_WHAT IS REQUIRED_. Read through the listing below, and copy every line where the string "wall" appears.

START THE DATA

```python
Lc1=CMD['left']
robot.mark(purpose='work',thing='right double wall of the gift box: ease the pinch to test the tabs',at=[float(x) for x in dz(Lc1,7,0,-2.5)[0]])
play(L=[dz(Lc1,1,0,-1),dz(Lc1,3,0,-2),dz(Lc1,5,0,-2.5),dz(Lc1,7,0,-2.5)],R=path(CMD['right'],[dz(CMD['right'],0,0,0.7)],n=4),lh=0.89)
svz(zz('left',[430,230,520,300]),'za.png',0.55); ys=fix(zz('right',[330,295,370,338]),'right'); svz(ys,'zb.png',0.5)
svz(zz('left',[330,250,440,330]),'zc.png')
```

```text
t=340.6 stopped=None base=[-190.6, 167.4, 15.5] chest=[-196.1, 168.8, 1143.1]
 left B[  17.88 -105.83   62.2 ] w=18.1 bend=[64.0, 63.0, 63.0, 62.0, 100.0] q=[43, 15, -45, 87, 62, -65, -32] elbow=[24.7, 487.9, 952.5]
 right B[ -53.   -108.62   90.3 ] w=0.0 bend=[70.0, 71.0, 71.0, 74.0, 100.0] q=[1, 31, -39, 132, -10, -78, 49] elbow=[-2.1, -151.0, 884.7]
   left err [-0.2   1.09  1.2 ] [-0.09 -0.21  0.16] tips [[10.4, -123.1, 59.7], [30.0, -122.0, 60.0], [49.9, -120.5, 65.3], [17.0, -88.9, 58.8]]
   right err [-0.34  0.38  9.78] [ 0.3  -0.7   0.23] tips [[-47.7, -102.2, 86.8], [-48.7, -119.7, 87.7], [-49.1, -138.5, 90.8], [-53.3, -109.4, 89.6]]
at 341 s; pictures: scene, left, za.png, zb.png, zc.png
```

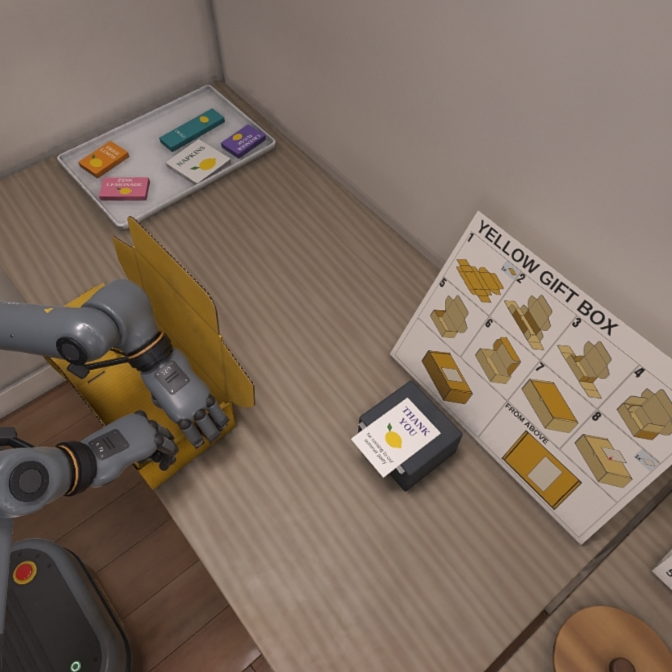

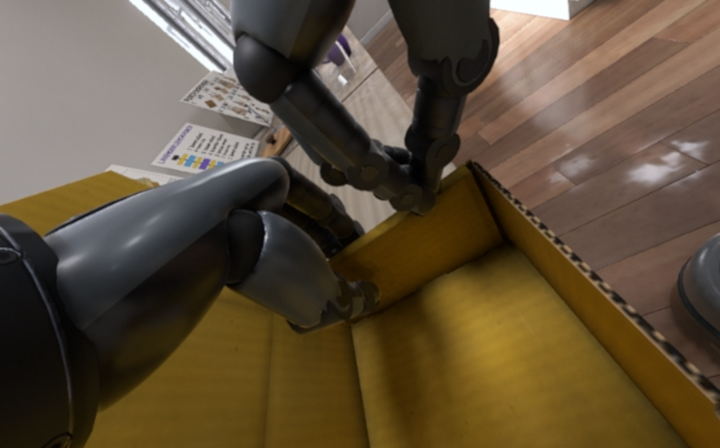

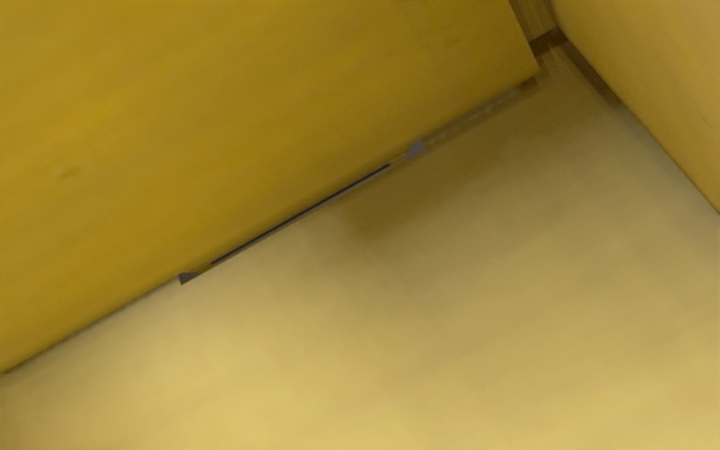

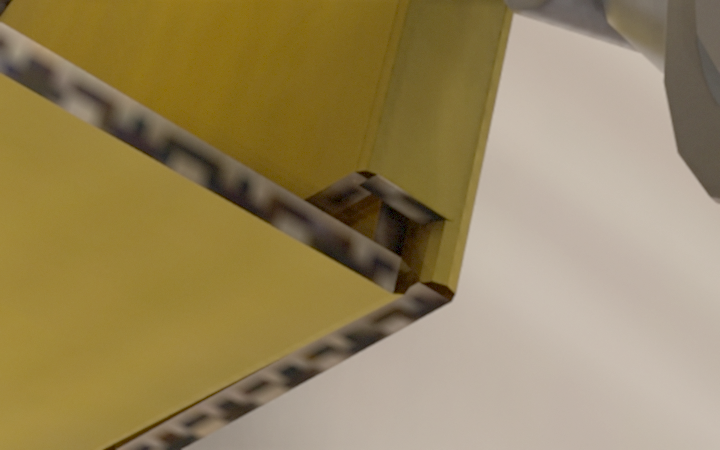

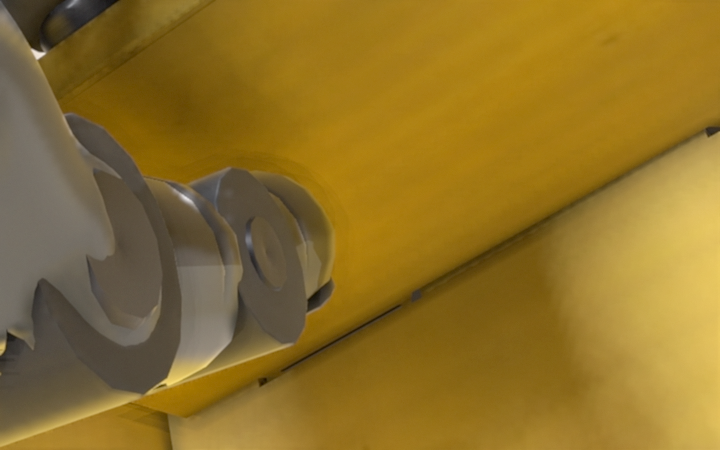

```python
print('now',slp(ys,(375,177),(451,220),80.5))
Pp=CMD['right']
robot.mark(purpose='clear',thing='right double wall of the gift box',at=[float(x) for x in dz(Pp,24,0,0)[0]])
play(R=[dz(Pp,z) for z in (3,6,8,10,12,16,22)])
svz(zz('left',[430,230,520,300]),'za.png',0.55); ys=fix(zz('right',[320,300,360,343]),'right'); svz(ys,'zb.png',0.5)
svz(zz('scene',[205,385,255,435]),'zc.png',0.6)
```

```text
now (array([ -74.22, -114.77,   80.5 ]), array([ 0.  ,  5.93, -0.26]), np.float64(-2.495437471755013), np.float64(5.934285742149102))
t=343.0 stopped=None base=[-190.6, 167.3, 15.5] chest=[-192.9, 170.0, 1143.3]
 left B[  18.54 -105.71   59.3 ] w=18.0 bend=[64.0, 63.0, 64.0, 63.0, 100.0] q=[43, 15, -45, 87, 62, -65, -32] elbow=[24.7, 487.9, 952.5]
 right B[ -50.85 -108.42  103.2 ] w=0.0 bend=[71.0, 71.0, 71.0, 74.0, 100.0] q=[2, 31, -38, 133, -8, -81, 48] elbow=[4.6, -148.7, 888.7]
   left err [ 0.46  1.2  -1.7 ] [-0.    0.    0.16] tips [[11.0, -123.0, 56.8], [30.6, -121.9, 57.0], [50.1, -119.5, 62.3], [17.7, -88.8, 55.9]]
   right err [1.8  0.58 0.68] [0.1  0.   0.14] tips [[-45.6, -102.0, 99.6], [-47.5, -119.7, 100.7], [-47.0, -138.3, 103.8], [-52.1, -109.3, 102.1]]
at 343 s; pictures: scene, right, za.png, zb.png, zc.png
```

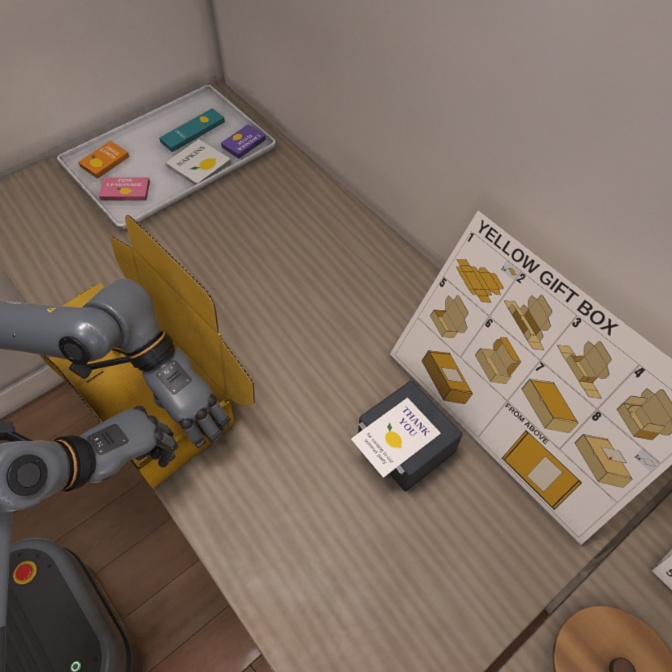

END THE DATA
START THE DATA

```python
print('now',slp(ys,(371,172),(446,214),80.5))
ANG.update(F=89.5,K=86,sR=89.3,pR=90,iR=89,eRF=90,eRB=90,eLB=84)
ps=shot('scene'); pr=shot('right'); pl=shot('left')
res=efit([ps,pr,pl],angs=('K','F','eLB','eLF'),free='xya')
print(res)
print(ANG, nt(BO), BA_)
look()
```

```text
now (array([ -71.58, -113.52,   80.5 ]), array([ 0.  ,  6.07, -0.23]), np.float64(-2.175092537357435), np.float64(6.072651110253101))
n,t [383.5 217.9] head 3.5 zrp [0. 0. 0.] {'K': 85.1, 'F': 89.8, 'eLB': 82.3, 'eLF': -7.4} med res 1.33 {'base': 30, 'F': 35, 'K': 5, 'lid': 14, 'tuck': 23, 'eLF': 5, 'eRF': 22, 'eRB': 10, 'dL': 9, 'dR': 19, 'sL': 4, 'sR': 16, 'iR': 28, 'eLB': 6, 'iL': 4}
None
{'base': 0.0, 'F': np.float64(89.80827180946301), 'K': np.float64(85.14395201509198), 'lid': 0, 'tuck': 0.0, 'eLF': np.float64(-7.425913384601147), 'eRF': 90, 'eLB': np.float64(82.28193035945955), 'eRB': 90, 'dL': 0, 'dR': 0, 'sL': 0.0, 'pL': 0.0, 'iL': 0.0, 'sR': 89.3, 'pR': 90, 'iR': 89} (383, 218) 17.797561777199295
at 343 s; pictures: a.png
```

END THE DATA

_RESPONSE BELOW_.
robot.mark(purpose='work',thing='right double wall of the gift box: ease the pinch to test the tabs',at=[float(x) for x in dz(Lc1,7,0,-2.5)[0]])
robot.mark(purpose='clear',thing='right double wall of the gift box',at=[float(x) for x in dz(Pp,24,0,0)[0]])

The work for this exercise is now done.